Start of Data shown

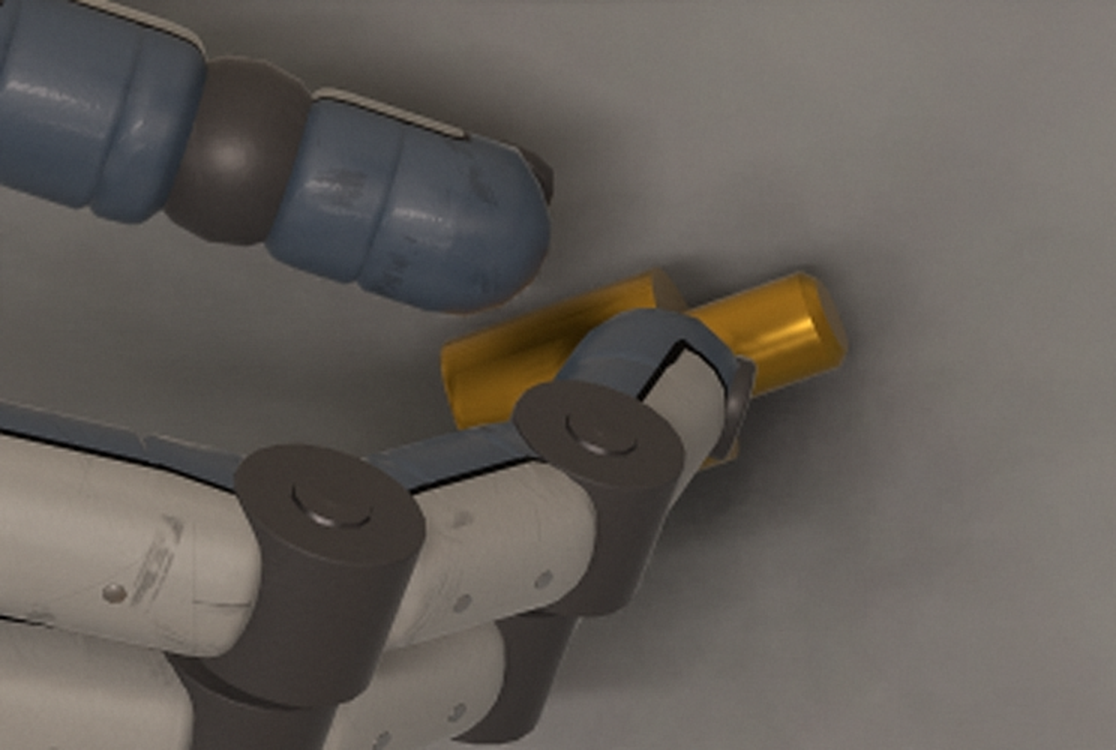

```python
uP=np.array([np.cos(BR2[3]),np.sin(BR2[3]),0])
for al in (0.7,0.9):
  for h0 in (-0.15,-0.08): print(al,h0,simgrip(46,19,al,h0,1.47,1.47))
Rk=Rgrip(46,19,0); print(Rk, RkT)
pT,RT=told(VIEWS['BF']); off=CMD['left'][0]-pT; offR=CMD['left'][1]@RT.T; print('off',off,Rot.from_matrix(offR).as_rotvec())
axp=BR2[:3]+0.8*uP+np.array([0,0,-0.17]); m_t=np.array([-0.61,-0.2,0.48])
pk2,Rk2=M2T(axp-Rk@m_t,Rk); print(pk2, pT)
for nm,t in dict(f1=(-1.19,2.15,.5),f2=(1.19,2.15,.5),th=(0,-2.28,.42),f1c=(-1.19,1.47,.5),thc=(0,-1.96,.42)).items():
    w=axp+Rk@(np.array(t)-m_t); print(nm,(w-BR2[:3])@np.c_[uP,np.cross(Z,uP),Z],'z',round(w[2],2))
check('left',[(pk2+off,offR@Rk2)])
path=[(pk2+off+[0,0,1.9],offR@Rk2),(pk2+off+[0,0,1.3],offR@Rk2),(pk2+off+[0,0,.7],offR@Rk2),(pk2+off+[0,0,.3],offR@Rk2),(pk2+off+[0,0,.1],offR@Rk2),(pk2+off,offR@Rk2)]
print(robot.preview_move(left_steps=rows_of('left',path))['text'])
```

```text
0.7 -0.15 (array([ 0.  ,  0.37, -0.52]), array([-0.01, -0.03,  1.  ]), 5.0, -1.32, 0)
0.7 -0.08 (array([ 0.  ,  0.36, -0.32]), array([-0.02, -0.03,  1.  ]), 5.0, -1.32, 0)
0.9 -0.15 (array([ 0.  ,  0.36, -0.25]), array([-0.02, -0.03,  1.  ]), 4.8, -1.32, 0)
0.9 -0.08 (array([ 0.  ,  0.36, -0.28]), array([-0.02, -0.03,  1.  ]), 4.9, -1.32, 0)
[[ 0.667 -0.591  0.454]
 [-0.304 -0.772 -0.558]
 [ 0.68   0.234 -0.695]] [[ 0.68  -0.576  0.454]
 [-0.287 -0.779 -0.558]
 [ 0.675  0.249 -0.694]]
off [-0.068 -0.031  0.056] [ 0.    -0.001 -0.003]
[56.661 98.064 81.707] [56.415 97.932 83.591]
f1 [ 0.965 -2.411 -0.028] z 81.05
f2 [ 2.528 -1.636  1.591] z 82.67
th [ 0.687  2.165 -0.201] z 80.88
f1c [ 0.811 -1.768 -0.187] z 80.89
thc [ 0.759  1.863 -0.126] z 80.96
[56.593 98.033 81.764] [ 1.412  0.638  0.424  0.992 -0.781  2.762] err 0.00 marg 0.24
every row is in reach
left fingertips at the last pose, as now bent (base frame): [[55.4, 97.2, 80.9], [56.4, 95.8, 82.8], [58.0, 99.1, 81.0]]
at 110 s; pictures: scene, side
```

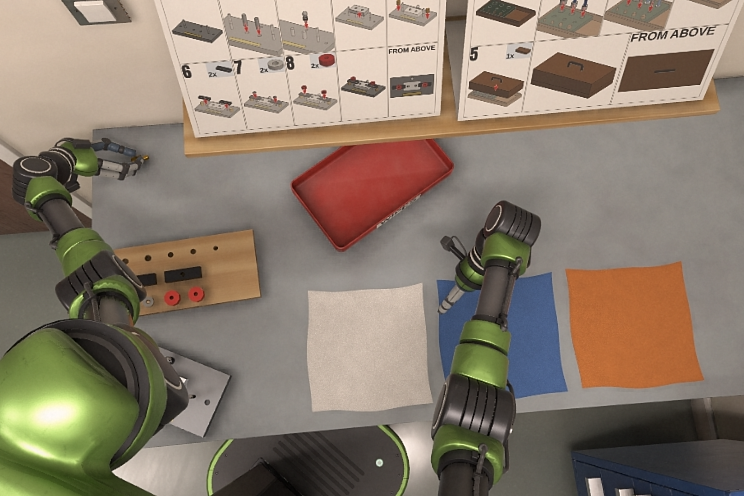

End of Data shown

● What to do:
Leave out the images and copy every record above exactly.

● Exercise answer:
```python
uP=np.array([np.cos(BR2[3]),np.sin(BR2[3]),0])
for al in (0.7,0.9):
  for h0 in (-0.15,-0.08): print(al,h0,simgrip(46,19,al,h0,1.47,1.47))
Rk=Rgrip(46,19,0); print(Rk, RkT)
pT,RT=told(VIEWS['BF']); off=CMD['left'][0]-pT; offR=CMD['left'][1]@RT.T; print('off',off,Rot.from_matrix(offR).as_rotvec())
axp=BR2[:3]+0.8*uP+np.array([0,0,-0.17]); m_t=np.array([-0.61,-0.2,0.48])
pk2,Rk2=M2T(axp-Rk@m_t,Rk); print(pk2, pT)
for nm,t in dict(f1=(-1.19,2.15,.5),f2=(1.19,2.15,.5),th=(0,-2.28,.42),f1c=(-1.19,1.47,.5),thc=(0,-1.96,.42)).items():
    w=axp+Rk@(np.array(t)-m_t); print(nm,(w-BR2[:3])@np.c_[uP,np.cross(Z,uP),Z],'z',round(w[2],2))
check('left',[(pk2+off,offR@Rk2)])
path=[(pk2+off+[0,0,1.9],offR@Rk2),(pk2+off+[0,0,1.3],offR@Rk2),(pk2+off+[0,0,.7],offR@Rk2),(pk2+off+[0,0,.3],offR@Rk2),(pk2+off+[0,0,.1],offR@Rk2),(pk2+off,offR@Rk2)]
print(robot.preview_move(left_steps=rows_of('left',path))['text'])
```

```text
0.7 -0.15 (array([ 0.  ,  0.37, -0.52]), array([-0.01, -0.03,  1.  ]), 5.0, -1.32, 0)
0.7 -0.08 (array([ 0.  ,  0.36, -0.32]), array([-0.02, -0.03,  1.  ]), 5.0, -1.32, 0)
0.9 -0.15 (array([ 0.  ,  0.36, -0.25]), array([-0.02, -0.03,  1.  ]), 4.8, -1.32, 0)
0.9 -0.08 (array([ 0.  ,  0.36, -0.28]), array([-0.02, -0.03,  1.  ]), 4.9, -1.32, 0)
[[ 0.667 -0.591  0.454]
 [-0.304 -0.772 -0.558]
 [ 0.68   0.234 -0.695]] [[ 0.68  -0.576  0.454]
 [-0.287 -0.779 -0.558]
 [ 0.675  0.249 -0.694]]
off [-0.068 -0.031  0.056] [ 0.    -0.001 -0.003]
[56.661 98.064 81.707] [56.415 97.932 83.591]
f1 [ 0.965 -2.411 -0.028] z 81.05
f2 [ 2.528 -1.636  1.591] z 82.67
th [ 0.687  2.165 -0.201] z 80.88
f1c [ 0.811 -1.768 -0.187] z 80.89
thc [ 0.759  1.863 -0.126] z 80.96
[56.593 98.033 81.764] [ 1.412  0.638  0.424  0.992 -0.781  2.762] err 0.00 marg 0.24
every row is in reach
left fingertips at the last pose, as now bent (base frame): [[55.4, 97.2, 80.9], [56.4, 95.8, 82.8], [58.0, 99.1, 81.0]]
at 110 s; pictures: scene, side
```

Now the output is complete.